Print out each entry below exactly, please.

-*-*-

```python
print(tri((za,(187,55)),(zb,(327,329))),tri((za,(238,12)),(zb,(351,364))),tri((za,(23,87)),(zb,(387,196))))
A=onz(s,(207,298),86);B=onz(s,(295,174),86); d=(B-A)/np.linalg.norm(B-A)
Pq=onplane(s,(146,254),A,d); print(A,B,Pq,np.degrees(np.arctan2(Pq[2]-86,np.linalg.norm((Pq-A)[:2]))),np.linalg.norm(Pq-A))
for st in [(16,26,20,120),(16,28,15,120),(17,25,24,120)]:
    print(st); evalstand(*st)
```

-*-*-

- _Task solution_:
```python
print(tri((za,(187,55)),(zb,(327,329))),tri((za,(238,12)),(zb,(351,364))),tri((za,(23,87)),(zb,(387,196))))
A=onz(s,(207,298),86);B=onz(s,(295,174),86); d=(B-A)/np.linalg.norm(B-A)
Pq=onplane(s,(146,254),A,d); print(A,B,Pq,np.degrees(np.arctan2(Pq[2]-86,np.linalg.norm((Pq-A)[:2]))),np.linalg.norm(Pq-A))
for st in [(16,26,20,120),(16,28,15,120),(17,25,24,120)]:
    print(st); evalstand(*st)
```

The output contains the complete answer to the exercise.